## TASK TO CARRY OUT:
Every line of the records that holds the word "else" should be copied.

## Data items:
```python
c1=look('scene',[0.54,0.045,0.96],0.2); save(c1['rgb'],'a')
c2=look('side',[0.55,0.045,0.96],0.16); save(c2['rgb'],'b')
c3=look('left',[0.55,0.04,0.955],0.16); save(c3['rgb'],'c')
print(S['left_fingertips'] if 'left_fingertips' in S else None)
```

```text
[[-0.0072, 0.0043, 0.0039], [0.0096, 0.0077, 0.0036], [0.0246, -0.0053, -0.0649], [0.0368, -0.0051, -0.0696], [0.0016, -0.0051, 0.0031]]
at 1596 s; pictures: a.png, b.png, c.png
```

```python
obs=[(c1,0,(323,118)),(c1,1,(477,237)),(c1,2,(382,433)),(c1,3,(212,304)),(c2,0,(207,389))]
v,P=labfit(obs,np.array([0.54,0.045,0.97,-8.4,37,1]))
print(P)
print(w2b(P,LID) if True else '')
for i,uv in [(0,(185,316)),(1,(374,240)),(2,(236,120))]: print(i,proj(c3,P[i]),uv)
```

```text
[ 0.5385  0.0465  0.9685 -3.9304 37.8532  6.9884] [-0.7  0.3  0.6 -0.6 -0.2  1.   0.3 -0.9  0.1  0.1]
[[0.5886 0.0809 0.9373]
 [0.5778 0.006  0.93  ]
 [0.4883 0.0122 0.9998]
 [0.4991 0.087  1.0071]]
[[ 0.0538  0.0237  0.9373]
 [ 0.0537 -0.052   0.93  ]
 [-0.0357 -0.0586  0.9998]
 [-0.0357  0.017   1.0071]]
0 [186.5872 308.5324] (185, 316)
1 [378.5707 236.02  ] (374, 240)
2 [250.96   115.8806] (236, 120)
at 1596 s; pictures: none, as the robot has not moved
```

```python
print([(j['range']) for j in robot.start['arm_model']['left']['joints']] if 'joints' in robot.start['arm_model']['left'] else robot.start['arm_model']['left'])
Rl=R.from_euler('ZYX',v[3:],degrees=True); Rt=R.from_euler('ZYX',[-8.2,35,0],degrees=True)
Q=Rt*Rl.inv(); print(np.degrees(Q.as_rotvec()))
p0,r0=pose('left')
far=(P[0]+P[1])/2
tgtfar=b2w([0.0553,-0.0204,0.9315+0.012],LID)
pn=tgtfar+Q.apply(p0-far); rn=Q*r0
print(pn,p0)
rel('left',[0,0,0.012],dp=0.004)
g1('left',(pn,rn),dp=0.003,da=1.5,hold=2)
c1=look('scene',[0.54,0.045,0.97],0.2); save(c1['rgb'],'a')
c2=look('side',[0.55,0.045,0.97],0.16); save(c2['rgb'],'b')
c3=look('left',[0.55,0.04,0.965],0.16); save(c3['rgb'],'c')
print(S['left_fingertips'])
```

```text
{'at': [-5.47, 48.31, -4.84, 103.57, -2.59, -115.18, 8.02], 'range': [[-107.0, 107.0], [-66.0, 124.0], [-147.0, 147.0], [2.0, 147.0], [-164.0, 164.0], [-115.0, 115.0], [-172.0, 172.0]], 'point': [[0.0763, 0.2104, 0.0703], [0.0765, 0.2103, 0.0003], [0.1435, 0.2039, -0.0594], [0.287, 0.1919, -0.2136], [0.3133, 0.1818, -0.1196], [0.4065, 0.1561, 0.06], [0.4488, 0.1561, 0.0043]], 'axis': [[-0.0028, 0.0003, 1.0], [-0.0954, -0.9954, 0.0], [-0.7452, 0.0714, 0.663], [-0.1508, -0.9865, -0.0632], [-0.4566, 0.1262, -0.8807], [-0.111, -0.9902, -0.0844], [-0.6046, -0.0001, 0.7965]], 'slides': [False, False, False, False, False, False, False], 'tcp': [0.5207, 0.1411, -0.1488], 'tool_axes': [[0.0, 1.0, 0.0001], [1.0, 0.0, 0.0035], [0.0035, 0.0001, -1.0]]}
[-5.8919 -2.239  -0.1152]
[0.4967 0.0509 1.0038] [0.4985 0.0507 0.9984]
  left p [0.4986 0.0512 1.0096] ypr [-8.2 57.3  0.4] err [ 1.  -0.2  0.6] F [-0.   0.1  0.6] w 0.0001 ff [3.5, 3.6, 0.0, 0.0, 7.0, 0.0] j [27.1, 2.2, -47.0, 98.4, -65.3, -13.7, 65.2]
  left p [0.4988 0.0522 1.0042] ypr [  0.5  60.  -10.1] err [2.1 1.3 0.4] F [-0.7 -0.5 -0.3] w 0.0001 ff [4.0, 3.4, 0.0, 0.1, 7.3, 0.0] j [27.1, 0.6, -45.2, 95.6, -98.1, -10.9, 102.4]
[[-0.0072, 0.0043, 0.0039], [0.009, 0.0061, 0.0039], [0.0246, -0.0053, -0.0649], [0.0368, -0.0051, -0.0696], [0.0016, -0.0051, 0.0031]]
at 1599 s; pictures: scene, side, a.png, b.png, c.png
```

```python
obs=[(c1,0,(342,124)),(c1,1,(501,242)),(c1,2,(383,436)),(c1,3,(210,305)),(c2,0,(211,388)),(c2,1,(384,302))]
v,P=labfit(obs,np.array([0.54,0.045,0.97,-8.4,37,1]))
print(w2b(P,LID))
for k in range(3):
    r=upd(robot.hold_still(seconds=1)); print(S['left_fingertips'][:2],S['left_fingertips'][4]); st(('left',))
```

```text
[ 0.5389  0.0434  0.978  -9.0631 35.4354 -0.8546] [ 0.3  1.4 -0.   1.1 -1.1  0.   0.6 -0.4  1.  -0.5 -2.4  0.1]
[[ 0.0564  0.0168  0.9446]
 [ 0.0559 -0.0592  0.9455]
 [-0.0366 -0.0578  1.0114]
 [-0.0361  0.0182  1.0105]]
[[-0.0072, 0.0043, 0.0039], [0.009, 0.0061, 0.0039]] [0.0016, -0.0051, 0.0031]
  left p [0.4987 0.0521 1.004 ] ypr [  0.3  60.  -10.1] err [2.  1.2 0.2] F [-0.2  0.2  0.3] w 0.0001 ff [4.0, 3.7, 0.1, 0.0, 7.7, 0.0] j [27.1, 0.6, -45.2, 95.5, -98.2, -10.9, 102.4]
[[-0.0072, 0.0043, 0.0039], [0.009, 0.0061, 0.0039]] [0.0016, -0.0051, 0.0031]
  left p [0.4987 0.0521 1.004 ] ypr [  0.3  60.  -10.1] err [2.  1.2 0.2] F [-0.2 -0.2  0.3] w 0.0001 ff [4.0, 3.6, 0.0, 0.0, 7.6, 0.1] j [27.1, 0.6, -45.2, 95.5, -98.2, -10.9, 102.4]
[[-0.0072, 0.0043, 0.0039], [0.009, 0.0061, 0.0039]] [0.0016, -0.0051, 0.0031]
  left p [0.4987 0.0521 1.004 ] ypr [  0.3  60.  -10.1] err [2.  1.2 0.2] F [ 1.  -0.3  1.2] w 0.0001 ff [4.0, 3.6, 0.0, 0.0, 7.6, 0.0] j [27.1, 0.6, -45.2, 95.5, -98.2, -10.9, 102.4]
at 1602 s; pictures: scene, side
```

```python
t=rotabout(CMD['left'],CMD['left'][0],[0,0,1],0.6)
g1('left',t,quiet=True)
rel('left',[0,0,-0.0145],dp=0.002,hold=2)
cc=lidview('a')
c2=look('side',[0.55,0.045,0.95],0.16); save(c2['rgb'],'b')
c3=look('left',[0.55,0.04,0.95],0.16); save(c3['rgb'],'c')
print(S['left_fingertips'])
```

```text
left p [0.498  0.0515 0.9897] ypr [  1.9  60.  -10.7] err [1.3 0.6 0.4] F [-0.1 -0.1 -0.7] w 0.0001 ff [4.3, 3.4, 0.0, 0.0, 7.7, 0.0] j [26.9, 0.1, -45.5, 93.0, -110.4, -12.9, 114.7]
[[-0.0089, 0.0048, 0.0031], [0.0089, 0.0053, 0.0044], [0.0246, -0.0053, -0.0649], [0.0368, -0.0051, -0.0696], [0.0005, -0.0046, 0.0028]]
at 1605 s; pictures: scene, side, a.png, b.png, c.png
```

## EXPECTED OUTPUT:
print(S['left_fingertips'] if 'left_fingertips' in S else None)
print(w2b(P,LID) if True else '')
print([(j['range']) for j in robot.start['arm_model']['left']['joints']] if 'joints' in robot.start['arm_model']['left'] else robot.start['arm_model']['left'])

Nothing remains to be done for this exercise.